City firefighters plan training burn

It gives us the opportunity for on-fire training, which we don’t get very often. You do some simulation, but there’s nothing with live fire.
— Fire Chief Jim Breuer

VERGENNES — A side effect of the purchase and upcoming expansion of Vergennes Residential Care by Charlotte residents Dan and Rebecca Hassan will be to provide valuable training for the Vergennes Fire Department and three of its neighboring departments.
Part of the Hassans’ plan to modernize and expand the existing eldercare building facing the city green at 34 North St. includes buying and demolishing the neighboring duplex at 40 North St. They have a deal with Donald and Theresa Clark to do so. The burn is expected next month.
If all goes well with the final steps of the Hassans’ plans (see related story) sometime in early June that 40,000-square-foot duplex will be removed as the first stop of their larger plan to create Vergennes Grand Senior Living.

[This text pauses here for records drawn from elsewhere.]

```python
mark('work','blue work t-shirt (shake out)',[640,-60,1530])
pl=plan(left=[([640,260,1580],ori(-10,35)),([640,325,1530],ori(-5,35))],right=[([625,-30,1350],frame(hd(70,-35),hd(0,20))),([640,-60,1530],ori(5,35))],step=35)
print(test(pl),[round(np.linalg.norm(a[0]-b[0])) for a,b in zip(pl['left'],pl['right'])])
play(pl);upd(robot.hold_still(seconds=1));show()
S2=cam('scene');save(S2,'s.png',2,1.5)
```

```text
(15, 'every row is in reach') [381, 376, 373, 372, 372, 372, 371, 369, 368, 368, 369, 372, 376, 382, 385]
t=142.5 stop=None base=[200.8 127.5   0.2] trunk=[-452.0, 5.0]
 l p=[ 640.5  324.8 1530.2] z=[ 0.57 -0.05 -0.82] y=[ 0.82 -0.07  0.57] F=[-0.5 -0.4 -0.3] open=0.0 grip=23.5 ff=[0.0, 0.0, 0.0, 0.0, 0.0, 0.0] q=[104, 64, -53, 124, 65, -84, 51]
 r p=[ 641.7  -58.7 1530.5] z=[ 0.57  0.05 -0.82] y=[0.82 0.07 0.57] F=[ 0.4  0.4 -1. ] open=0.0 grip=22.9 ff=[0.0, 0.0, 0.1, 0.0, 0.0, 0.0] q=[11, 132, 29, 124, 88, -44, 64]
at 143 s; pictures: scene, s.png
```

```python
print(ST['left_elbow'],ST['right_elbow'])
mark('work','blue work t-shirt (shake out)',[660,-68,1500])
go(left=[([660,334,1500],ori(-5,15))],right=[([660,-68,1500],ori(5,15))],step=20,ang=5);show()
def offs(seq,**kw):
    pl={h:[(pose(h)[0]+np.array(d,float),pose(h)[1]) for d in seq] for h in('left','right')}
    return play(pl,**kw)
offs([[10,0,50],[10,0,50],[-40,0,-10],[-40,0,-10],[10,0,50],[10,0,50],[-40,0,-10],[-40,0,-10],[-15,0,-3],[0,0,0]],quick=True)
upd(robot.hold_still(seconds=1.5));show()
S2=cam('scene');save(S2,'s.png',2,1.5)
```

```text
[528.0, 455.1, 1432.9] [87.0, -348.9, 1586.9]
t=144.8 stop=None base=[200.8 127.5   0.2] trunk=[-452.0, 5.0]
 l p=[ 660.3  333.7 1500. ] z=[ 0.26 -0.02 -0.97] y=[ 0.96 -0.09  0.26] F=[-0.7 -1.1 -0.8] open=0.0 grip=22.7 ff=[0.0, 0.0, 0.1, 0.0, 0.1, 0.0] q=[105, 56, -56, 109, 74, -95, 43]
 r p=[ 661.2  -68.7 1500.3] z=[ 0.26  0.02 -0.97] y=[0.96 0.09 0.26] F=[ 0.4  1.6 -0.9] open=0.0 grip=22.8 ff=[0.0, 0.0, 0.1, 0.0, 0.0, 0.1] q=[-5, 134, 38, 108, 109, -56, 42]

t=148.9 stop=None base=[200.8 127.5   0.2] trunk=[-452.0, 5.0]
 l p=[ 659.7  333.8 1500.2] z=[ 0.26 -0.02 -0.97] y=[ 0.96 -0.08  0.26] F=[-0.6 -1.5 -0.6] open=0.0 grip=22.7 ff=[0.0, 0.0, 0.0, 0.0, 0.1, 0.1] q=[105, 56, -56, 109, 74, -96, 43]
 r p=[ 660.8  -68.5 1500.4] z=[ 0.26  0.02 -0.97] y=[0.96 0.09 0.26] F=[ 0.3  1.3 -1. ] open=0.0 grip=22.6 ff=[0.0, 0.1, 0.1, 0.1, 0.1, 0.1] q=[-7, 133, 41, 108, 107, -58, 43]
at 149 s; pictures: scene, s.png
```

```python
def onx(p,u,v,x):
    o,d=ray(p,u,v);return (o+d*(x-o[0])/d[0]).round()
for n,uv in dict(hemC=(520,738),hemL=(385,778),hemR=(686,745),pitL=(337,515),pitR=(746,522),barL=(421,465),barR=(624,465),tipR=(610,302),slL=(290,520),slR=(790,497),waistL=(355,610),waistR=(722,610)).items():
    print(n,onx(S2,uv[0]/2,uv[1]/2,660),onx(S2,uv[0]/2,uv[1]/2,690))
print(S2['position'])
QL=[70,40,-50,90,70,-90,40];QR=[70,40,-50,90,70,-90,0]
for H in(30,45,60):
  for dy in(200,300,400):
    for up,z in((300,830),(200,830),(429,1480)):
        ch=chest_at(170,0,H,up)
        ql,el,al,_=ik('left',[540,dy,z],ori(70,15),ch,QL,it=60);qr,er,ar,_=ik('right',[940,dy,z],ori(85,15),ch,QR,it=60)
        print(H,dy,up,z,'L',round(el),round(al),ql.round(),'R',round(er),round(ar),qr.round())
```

The duplex will be replaced by part of the larger structure that will change the 18-bed Vergennes Residential Care into an 82-bed modern care home for the elderly.
The $19 million project will retain and renovate the historic 1820 building on the green, but it made more sense to remove the other building, according to the Hassans.
Where do the fire departments come in?
The duplex at 40 North St. will not be conventionally demolished. The Hassans and the Vergennes Fire Department have agreed that it can become a training burn, first allowing firefighters to practice interior rescues before the structure comes down in a controlled fire.
Vergennes Fire Chief Jim Breur plans to invite the Ferrisburgh, Addison and New Haven fire departments to participate. He said as many as about four-dozen firefighters could gain rare and valuable live-fire training.
“It gives us the opportunity for on-fire training, which we don’t get very often,” Breur said. “You do some simulation, but there’s nothing with live fire.”
He described how the day could go. Starting at around 6 a.m. trainers will start out setting small fires in the different rooms, and also place dummies around inside the building.
Firefighters can then go in and rescue the dummies in what Breur called “different scenarios,” using actual fire rather than “pepper smoke,” as is the case in simulations.
“Once everybody gets tired, which won’t actually be that long, we’ll bring the house down in a very controlled operation,” Breur said.
Breur said the training burn grew out of an already cooperative relationship with the Hassans, who purchased Vergennes Residential Care from Addison’s Barbara and Tim Buskey.
He said the Hassans consulted with and listened to his department during the project’s design phase, and then allowed city firefighters to run safety drills along with residents in the existing Vergennes Residential Care facility.
“We work as a team,” Breur said. “They’re good people to work with.”
Dan Hassan said he appreciated the department’s professionalism during fire drills.
“They did a fantastic job with our staff,” he said.
Hassan said he and Rebecca Hassan embraced the concept of the training burn even though it roughly doubled their projected $10,000-$15,000 demolition cost.
“They said would you let us do some training in this building before it comes down, and that led to this idea of the burn,” Hassan said. “They expressed how important that training was to them as well as for area fire departments, and we felt like, what a great idea. And it didn’t seem like that much more cost.”
The extra expense came from complying with regulations that require removal of hazardous materials before the burn.
Even though the Clarks had long since removed lead paint, Hassan said a lead and asbestos assessment had to be done anyway. The extra cost comes from the legally required removal of potentially hazardous items such as attic insulation, roofing, siding and appliances before the burn.
“We are prepared to make that happen in a way the regulations require,” Hassan said. “This is something that has been done before, and we’ll abide by what those rules are.”
He acknowledged that some in the city had been skeptical about potential hazardous fumes from the burn, and pointed to detailed information available on the city website,
“Everybody understands there were some social media concerns about those issues. I think the city rightfully addressed those,” Hassan said. “The most important thing was to make sure if it was going to be done that it was done properly.”
Breur also said the burn will be safe, and said also that all within a half-mile of the burn will be notified in advance — a description that fits most city residents.
“We’re just following all the procedures the state has put forward,” he said.
In all, Breur sees the burn day in June making everybody safer.
“We just take the opportunity for the training, and everybody sharpens up their skills to be able to serve the communities,” he said.